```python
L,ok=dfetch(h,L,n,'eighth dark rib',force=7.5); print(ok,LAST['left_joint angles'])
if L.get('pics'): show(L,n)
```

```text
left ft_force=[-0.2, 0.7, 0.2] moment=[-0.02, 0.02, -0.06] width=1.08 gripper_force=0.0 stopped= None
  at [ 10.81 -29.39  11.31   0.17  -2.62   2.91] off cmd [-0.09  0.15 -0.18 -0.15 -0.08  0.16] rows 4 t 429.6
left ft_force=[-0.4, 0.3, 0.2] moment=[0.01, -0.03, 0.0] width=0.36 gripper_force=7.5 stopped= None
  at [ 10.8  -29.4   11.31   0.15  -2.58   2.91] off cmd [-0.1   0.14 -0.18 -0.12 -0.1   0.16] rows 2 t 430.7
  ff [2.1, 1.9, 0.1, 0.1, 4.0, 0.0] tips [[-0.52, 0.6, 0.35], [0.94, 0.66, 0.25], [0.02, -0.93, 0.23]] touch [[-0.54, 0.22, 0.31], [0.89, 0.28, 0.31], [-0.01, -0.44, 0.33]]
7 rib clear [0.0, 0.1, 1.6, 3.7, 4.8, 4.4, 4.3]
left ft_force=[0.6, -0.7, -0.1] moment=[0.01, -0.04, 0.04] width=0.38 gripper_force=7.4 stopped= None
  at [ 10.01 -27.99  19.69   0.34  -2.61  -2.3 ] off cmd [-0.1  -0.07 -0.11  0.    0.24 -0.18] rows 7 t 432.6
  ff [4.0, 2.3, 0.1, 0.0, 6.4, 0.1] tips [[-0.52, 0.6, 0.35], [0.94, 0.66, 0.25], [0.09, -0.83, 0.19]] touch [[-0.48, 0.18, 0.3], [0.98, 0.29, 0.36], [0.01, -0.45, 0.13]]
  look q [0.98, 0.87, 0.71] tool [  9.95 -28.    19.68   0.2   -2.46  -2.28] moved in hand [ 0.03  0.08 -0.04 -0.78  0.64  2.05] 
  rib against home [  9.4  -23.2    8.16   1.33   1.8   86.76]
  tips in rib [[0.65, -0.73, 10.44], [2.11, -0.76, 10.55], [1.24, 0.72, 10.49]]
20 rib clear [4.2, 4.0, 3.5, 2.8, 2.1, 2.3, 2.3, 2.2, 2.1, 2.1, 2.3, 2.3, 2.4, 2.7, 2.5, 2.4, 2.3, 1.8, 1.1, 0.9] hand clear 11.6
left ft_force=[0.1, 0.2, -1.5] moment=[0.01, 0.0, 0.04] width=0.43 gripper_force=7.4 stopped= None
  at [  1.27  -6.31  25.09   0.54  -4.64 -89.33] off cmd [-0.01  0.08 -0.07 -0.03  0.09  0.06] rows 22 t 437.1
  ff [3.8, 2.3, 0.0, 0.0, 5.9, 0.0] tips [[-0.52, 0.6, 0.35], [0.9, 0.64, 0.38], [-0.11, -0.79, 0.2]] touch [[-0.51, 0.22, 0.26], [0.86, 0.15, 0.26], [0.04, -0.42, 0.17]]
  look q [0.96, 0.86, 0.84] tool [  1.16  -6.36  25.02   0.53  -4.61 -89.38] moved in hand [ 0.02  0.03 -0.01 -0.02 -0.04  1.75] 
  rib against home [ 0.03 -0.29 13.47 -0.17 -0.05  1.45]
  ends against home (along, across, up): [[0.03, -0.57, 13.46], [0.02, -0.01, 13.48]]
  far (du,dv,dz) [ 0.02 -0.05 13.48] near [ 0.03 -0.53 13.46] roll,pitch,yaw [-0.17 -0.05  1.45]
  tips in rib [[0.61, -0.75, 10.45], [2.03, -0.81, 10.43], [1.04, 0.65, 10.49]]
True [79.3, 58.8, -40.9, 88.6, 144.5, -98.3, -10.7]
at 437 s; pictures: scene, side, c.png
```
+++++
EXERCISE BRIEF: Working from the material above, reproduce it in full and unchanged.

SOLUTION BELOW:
```python
L,ok=dfetch(h,L,n,'eighth dark rib',force=7.5); print(ok,LAST['left_joint angles'])
if L.get('pics'): show(L,n)
```

```text
left ft_force=[-0.2, 0.7, 0.2] moment=[-0.02, 0.02, -0.06] width=1.08 gripper_force=0.0 stopped= None
  at [ 10.81 -29.39  11.31   0.17  -2.62   2.91] off cmd [-0.09  0.15 -0.18 -0.15 -0.08  0.16] rows 4 t 429.6
left ft_force=[-0.4, 0.3, 0.2] moment=[0.01, -0.03, 0.0] width=0.36 gripper_force=7.5 stopped= None
  at [ 10.8  -29.4   11.31   0.15  -2.58   2.91] off cmd [-0.1   0.14 -0.18 -0.12 -0.1   0.16] rows 2 t 430.7
  ff [2.1, 1.9, 0.1, 0.1, 4.0, 0.0] tips [[-0.52, 0.6, 0.35], [0.94, 0.66, 0.25], [0.02, -0.93, 0.23]] touch [[-0.54, 0.22, 0.31], [0.89, 0.28, 0.31], [-0.01, -0.44, 0.33]]
7 rib clear [0.0, 0.1, 1.6, 3.7, 4.8, 4.4, 4.3]
left ft_force=[0.6, -0.7, -0.1] moment=[0.01, -0.04, 0.04] width=0.38 gripper_force=7.4 stopped= None
  at [ 10.01 -27.99  19.69   0.34  -2.61  -2.3 ] off cmd [-0.1  -0.07 -0.11  0.    0.24 -0.18] rows 7 t 432.6
  ff [4.0, 2.3, 0.1, 0.0, 6.4, 0.1] tips [[-0.52, 0.6, 0.35], [0.94, 0.66, 0.25], [0.09, -0.83, 0.19]] touch [[-0.48, 0.18, 0.3], [0.98, 0.29, 0.36], [0.01, -0.45, 0.13]]
  look q [0.98, 0.87, 0.71] tool [  9.95 -28.    19.68   0.2   -2.46  -2.28] moved in hand [ 0.03  0.08 -0.04 -0.78  0.64  2.05] 
  rib against home [  9.4  -23.2    8.16   1.33   1.8   86.76]
  tips in rib [[0.65, -0.73, 10.44], [2.11, -0.76, 10.55], [1.24, 0.72, 10.49]]
20 rib clear [4.2, 4.0, 3.5, 2.8, 2.1, 2.3, 2.3, 2.2, 2.1, 2.1, 2.3, 2.3, 2.4, 2.7, 2.5, 2.4, 2.3, 1.8, 1.1, 0.9] hand clear 11.6
left ft_force=[0.1, 0.2, -1.5] moment=[0.01, 0.0, 0.04] width=0.43 gripper_force=7.4 stopped= None
  at [  1.27  -6.31  25.09   0.54  -4.64 -89.33] off cmd [-0.01  0.08 -0.07 -0.03  0.09  0.06] rows 22 t 437.1
  ff [3.8, 2.3, 0.0, 0.0, 5.9, 0.0] tips [[-0.52, 0.6, 0.35], [0.9, 0.64, 0.38], [-0.11, -0.79, 0.2]] touch [[-0.51, 0.22, 0.26], [0.86, 0.15, 0.26], [0.04, -0.42, 0.17]]
  look q [0.96, 0.86, 0.84] tool [  1.16  -6.36  25.02   0.53  -4.61 -89.38] moved in hand [ 0.02  0.03 -0.01 -0.02 -0.04  1.75] 
  rib against home [ 0.03 -0.29 13.47 -0.17 -0.05  1.45]
  ends against home (along, across, up): [[0.03, -0.57, 13.46], [0.02, -0.01, 13.48]]
  far (du,dv,dz) [ 0.02 -0.05 13.48] near [ 0.03 -0.53 13.46] roll,pitch,yaw [-0.17 -0.05  1.45]
  tips in rib [[0.61, -0.75, 10.45], [2.03, -0.81, 10.43], [1.04, 0.65, 10.49]]
True [79.3, 58.8, -40.9, 88.6, 144.5, -98.3, -10.7]
at 437 s; pictures: scene, side, c.png
```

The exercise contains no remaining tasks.